Depending on the size of the IRA distribution, there may be other income tax consequences such as higher capital gains tax rates, a reduction in deductions, and Alternative Minimum Tax implications.  If you’re thinking about taking a full distribution, we recommend that you consult with a CPA to determine your options and the potential tax consequences.  If possible, you may want to consider splitting your withdrawals over at least two tax years as a way to potentially reduce your total taxes.    

Consider all sources of income and assets

Another way to determine which of the four options suits your needs is to analyze your overall financial picture.  Compiling a comprehensive balance sheet and preparing a long range financial plan is one of the best ways to understand all the resources you have available for meeting your income and support needs for the remainder of your life.  It’s only after this analysis that you can determine whether immediate use of the funds is necessary or whether you can take advantage of any tax-deferred growth by choosing one of the rollover options.  If you decide that liquidating the IRA and taking a distribution is your best choice, be sure to set aside enough cash to pay the taxes.  If you don’t reserve that cash up front, you could be hit with a big tax surprise and need to scramble for cash to pay your tax bill the following April.

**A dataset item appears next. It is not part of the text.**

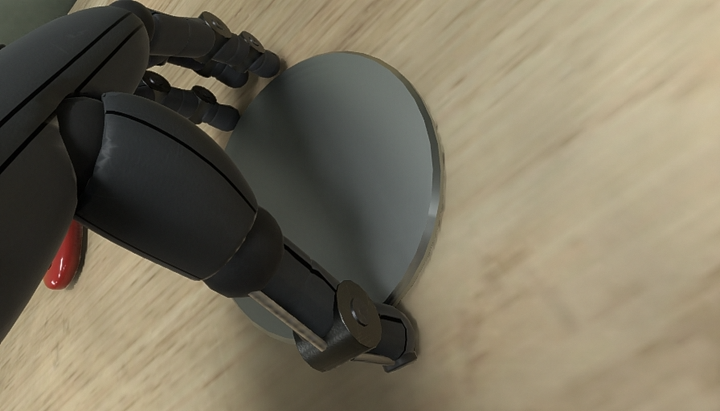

The fourth option, converting the assets to a Roth IRA, requires a more detailed review of your income and assets and should only be considered with the help of a CPA and/or a financial advisor.  This analysis is important because you will be required to pay ordinary income tax on amounts you convert from an inherited IRA into a Roth IRA.  This option usually makes sense only when you have sufficient liquid assets to pay the conversion tax and if you also expect to be in a higher tax bracket in the future.

Ask for help

Even if you navigate the decision-making without the help of a financial expert, you may want or need to ask for advice as you complete the required paperwork to execute your decision since the forms for either a distribution or rollovers can be complicated.  Even with the conviction that you’ve made the right decision, you’ll need to be sure the custodian or holder of the assets executes your decision properly.  If you decide to rollover assets, make sure the assets transfer directly from your spouse’s account to the new account.  You don’t want to receive a check as that runs the risk of being considered a taxable distribution.

For an inherited IRA, the account titling is important and should include the name of the deceased, your name, and specify that it’s a beneficiary IRA.  Do not comingle an IRA inherited from your spouse with other IRAs you’ve inherited because RMD and other rules differ.  And no matter which option you choose for taking the assets, you’ll want to pay attention to the documents you receive, including initial statements that record the transaction(s) and tax forms you will receive in the following calendar year.

Consider your legacy

If you choose to rollover funds to either an inherited IRA or an IRA of your own, be sure to designate your beneficiary when you open the account.  That may require you to consult with an estate planning attorney, especially if you’re considering beneficiaries who are minors.  Beneficiary designations are included in the initial account opening paperwork so carefully consider your options when completing those forms.  For more information, read: 7 Common Mistakes to Avoid When Naming Your Beneficiaries. 


Analyzing your options involves an understanding of complex tax laws plus consideration of many dimensions of your wealth including your age, the age of your spouse, income, other assets, and spending needs, to name just a few.  We highly recommend that you carefully weigh your options and ask for help from your financial advisor or CPA so that you make the best decision for your situation.